Social pressure eatingDecember 21, 2015
Not enough sleep = weight gainJanuary 4, 2016
The days leading up to the New Year come with that inevitable question- “So what are your New Years resolutions?” You might give the standard answers like losing weight, quitting smoking, getting fit, saving money etc. You may have even put a little more thought into things and have some more detailed goals, or decided you need a total life change. What do you think your chances are of actually achieving your resolutions in 2016? What if we told you the actual figure sits at around 8%. You could make your resolutions the same way you have every year (and just hope for the best) or you could read on to make a plan for change that will actually work once and for all.
1: Get specific.
The more detail the better. Saying “I’m going to lose weight” won’t get you far.
An example of a specific goal might be:
“I will have lost 10kg and dropped two dress sizes by the 1st of July, averaging 0.5-1kg loss a week, and will start this on the 1st of January.”
2: Track your progress
Keep a record of changes you have made so you can feel a sense of accomplishment for your progress so far, celebrate the small wins instead of focusing on how far you have to go, and have a timeline planned in advance so hitting your little goals on the way to the bigger goal is a no-brainer.
3: Say goodbye to cold turkey
People have a tendency to go to the extreme with resolutions, finding the absolute ideal and then trying to change their entire lives in one day, and then are surprised when they lose the motivation to continue this for longer than a few days (or hours).

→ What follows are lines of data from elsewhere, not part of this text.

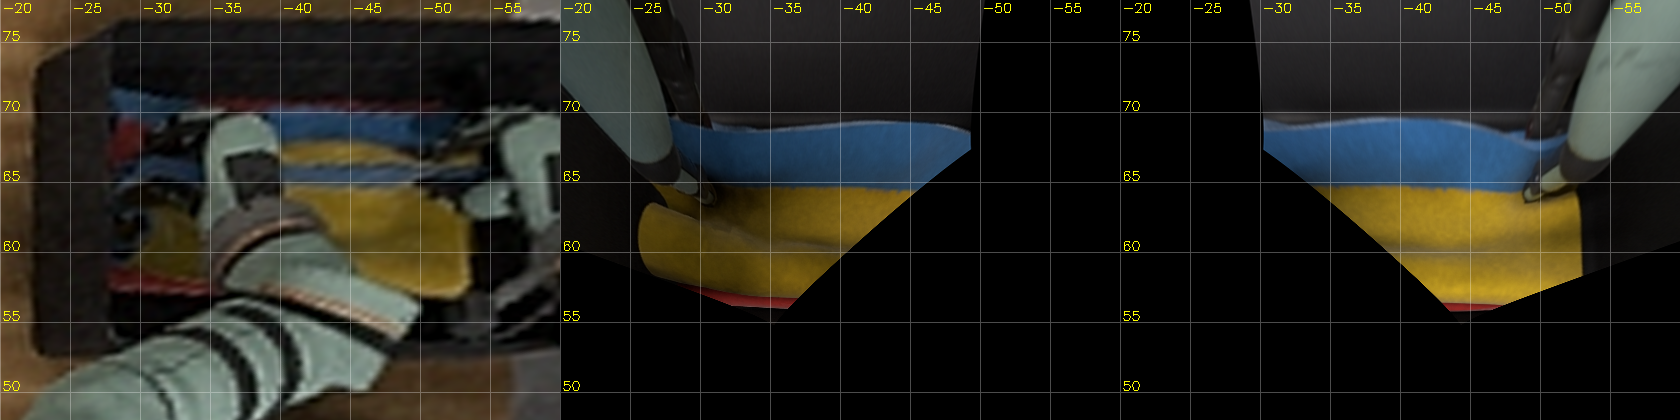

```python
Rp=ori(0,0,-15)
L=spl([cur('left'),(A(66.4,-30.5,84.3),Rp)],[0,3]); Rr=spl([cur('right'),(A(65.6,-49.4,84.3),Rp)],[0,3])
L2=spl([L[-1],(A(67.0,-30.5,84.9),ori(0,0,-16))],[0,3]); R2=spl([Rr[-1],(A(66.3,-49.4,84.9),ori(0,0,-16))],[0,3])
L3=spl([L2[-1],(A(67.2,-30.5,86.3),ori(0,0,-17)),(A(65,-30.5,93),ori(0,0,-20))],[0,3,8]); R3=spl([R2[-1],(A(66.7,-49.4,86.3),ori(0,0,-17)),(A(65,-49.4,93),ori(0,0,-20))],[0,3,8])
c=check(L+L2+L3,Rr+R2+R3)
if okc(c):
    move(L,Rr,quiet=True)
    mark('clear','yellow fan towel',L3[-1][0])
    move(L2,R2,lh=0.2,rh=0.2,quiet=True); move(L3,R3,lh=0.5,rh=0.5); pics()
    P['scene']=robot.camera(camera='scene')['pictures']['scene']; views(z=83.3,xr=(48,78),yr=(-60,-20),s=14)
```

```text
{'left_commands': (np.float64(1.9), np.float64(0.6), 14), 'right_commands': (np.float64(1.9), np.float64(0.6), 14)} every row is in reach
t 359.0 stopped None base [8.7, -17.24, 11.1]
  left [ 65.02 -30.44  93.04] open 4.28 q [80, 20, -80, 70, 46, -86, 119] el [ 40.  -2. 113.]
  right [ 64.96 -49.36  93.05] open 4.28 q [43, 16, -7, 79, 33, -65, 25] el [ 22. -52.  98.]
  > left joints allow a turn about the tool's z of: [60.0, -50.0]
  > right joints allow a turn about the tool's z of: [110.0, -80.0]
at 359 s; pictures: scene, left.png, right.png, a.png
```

Motivation doesn’t last.
Studies on individuals who have made lasting changes in their lives have found that success comes from making small gradual changes, and giving themselves enough time for this to become a habit…so it becomes unconscious rather than something you have to force yourself to remember to do.
Rather than trying to be perfect, look at the big picture and put into practice the 80/20 rule. This states that around 80% of your results will come from only 20% of your actions. So in the case of weight loss, if we listed ten eating behaviours in your week, just changing two of these would have a massive impact, as long as you choose the right two. Lets take a look at the list below of unhealthy eating behaviours:
Adding white sugar to coffee
Having three glasses of wine in the evening
Buying lunches at work
Having takeaway for dinner on a Saturday night
Forgetting to eat lunch
Having cake at morning tea on a Tuesday
Not drinking enough water
Adding salt to meals
Not eating enough fruit
Of these ten behaviours, there are going to be two that have the most impact on your diet in general, and this will be different for everyone. Adding just one teaspoon of sugar to your tea or coffee may seem trivial, but if you are having 6 cups a day, that’s 6 teaspoons of extra sugar a day, which is 42 teaspoons in a week, which is 168 teaspoons in a month, which equates to 2,688 calories, or about 300g of stored body fat.
Maybe forgetting to eat lunch isn’t a big deal if you have a regular meal afterwards, but if you are finding you are eating everything in sight after a missed meal, this might be the biggest problem on your list.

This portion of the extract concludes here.